Graph the equation. Identify the vertices, foci, and asymptotes of the hyperbola.
Y^2/16-x^2/36=1
I think....vertices (0,4),(0,-4) foci???
asymptotes y=+/- 2x/3
To graph the equation of a hyperbola, you can follow these steps:
1. Rewrite the equation in standard form: \(\frac{{y^2}}{{a^2}} - \frac{{x^2}}{{b^2}} = 1\), where \(a\) and \(b\) are positive real numbers.
Comparing the given equation \(\frac{{y^2}}{{16}} - \frac{{x^2}}{{36}} = 1\) with the standard form, we have \(a^2 = 16\) and \(b^2 = 36\). Taking the square root of both sides, we get \(a = 4\) and \(b = 6\).
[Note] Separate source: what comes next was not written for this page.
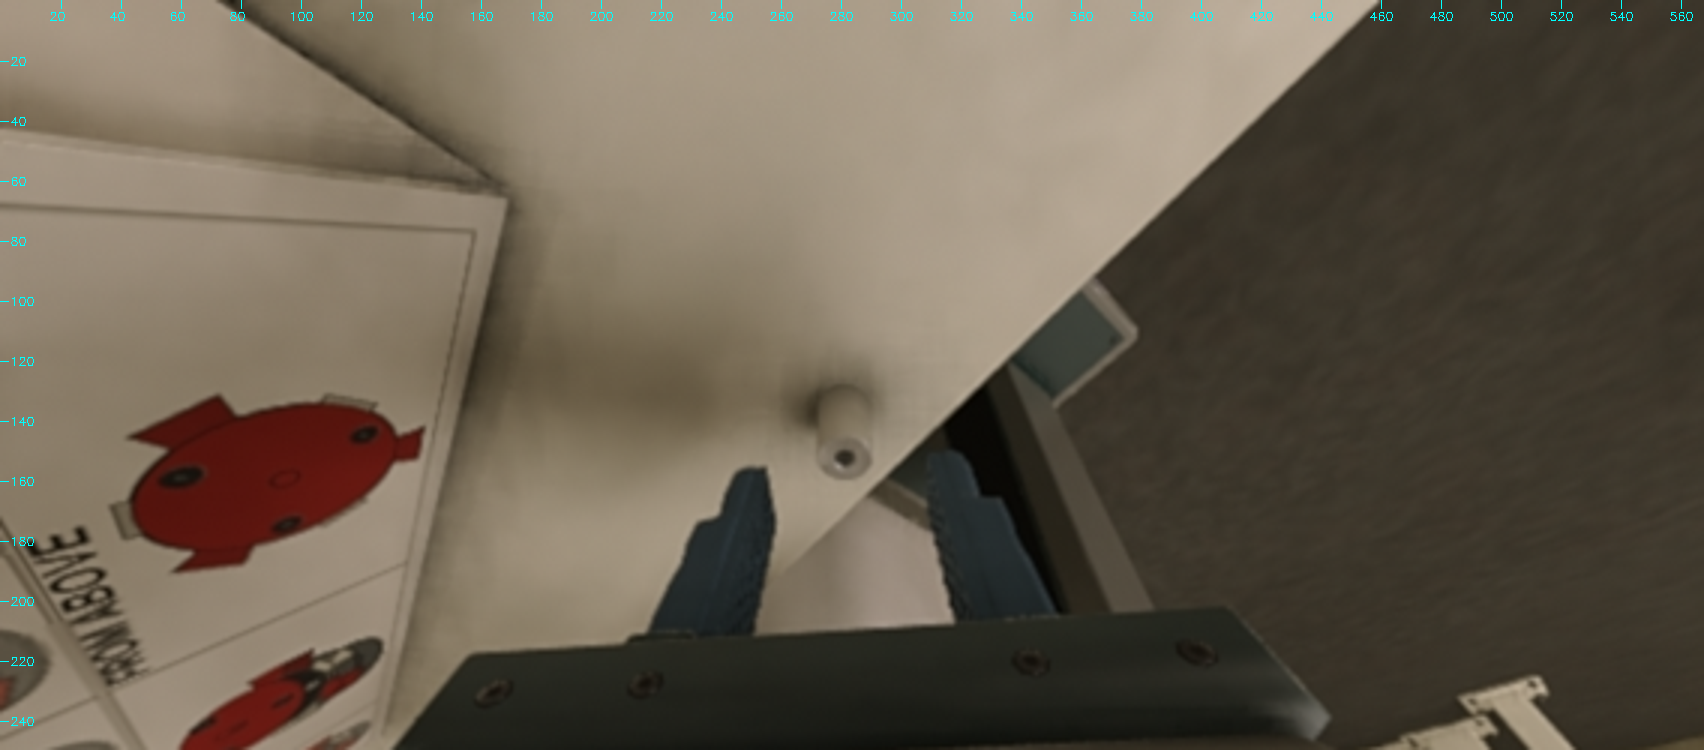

2. Identify the center of the hyperbola.
The center of the hyperbola is given by the coordinates \((h, k)\), where \(h\) is the x-coordinate and \(k\) is the y-coordinate. In this equation, the center is at the origin (0, 0).
3. Plot the vertices.
The vertices are points on the transverse axis, which is the line passing through the center. The distance from the center to each vertex is \(a\). Since \(a = 4\), the vertices will be located at (0, 4) and (0, -4).
4. Plot the foci.
The foci are points along the transverse axis, which is the line passing through the center. The distance from the center to each focus is denoted by \(c\). To find the value of \(c\), use the equation \(c^2 = a^2 + b^2\). Plugging in the values, we have \(c^2 = 16 + 36 = 52\), and taking the square root on both sides gives \(c = \sqrt{52} = 2\sqrt{13}\). Therefore, the foci will be located at (0, \(2\sqrt{13}\)) and (0, \(-2\sqrt{13}\)).
5. Plot the asymptotes.
The equations of the asymptotes in the standard form for a hyperbola are \(y = \pm \frac{b}{a}x + k\), where \(k\) is the y-coordinate of the center. In this case, the asymptotes will be \(y = \pm \frac{2}{3}x\) since \(k = 0\).
Now, you can plot the vertices (0, 4) and (0, -4), the foci (0, \(2\sqrt{13}\)) and (0, \(-2\sqrt{13}\)), and the asymptotes \(y = \frac{2}{3}x\) and \(y = -\frac{2}{3}x\).